A graduate of the University of Maine-Presque Isle where he first met Holmes, Brown played basketball at UMPI and was coaching that sport and baseball for eighth-graders when Holmes asked him to help out with a growing field hockey program.

“I said I didn’t know anything about it (field hockey) and he said `Neither do I.’ That’s when I decided it would be all right,” Brown said.

The two agreed their relationship has been a special one. “It’s been just like having a brother; but a brother you never argued or disagreed with,” Holmes said.

Brown’s most special memory is an early one – the year Belfast won Eastern Maine’s first-ever Class B regional championship.
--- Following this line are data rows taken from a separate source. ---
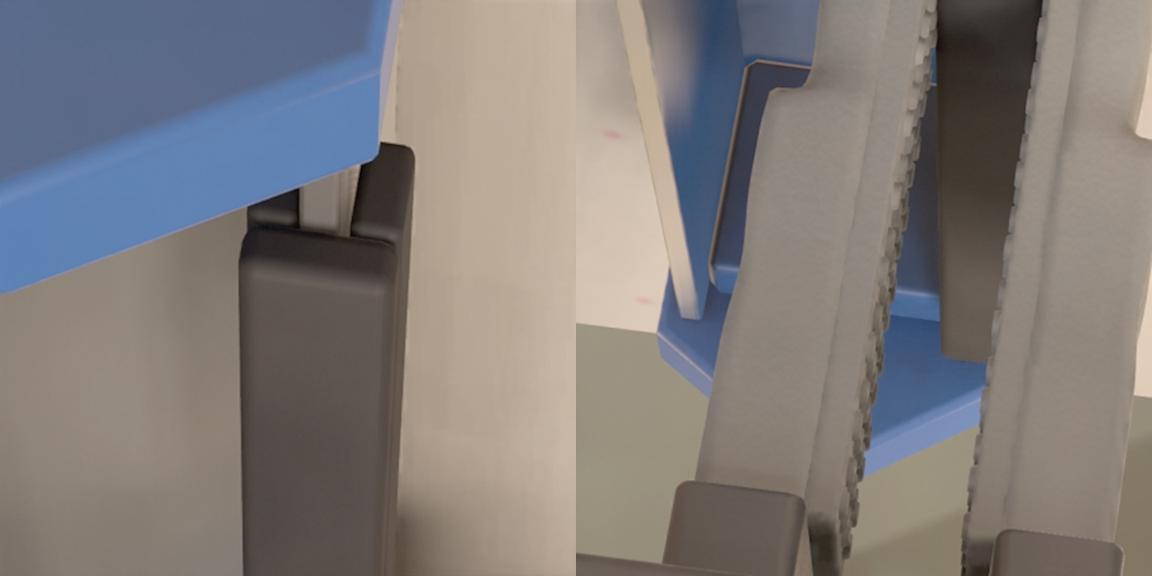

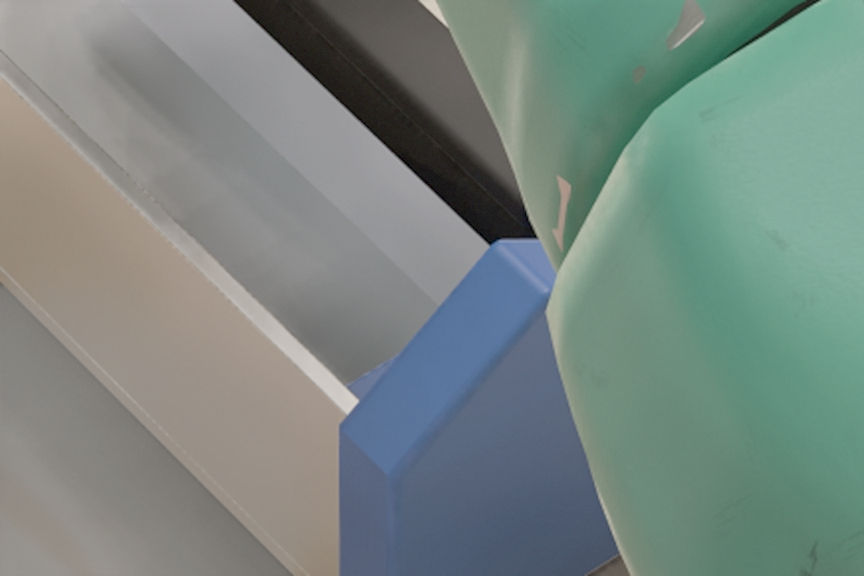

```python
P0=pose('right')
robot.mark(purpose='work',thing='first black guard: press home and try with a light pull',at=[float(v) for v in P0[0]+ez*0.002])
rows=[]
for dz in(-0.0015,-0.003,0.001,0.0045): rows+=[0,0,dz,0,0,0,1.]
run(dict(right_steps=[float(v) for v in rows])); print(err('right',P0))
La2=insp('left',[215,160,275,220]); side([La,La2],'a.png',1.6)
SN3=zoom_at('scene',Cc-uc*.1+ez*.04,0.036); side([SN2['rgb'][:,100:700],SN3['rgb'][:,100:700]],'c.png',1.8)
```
“I remember that first state championship game,” he said. “Belfast lost 2-1 (to Livermore Falls) and, at that time, the coaches could make a little speech when it was all over. Allen made his speech, congratulating the other team on its victory, and then said `We’ll be back for this game next year.’ I was amazed. But he was right.”

Brown and Holmes suspect they may have had one of the longest coaching associations in Maine high school sports.

“He brought an awful lot to the program,” Holmes said. “He brought humor, respect, organization and sportsmanship.”

Holmes had started Belfast field hockey in 1973 and Brown joined him in 1975 when the program reached the point that one coach was not enough.

“I didn’t have a hard time talking him into it,” Holmes siad. “We think a lot the same, and we had helped each other whenever it was needed. We thought we’d have a good time, and we were right.”

Holmes did say it was “tough on the kids” to lose Brown. “You just can’t replace him,”he said. “We’ll find someone else to take over the junior varsity program and be the assistant, but we can’t replace Bob.”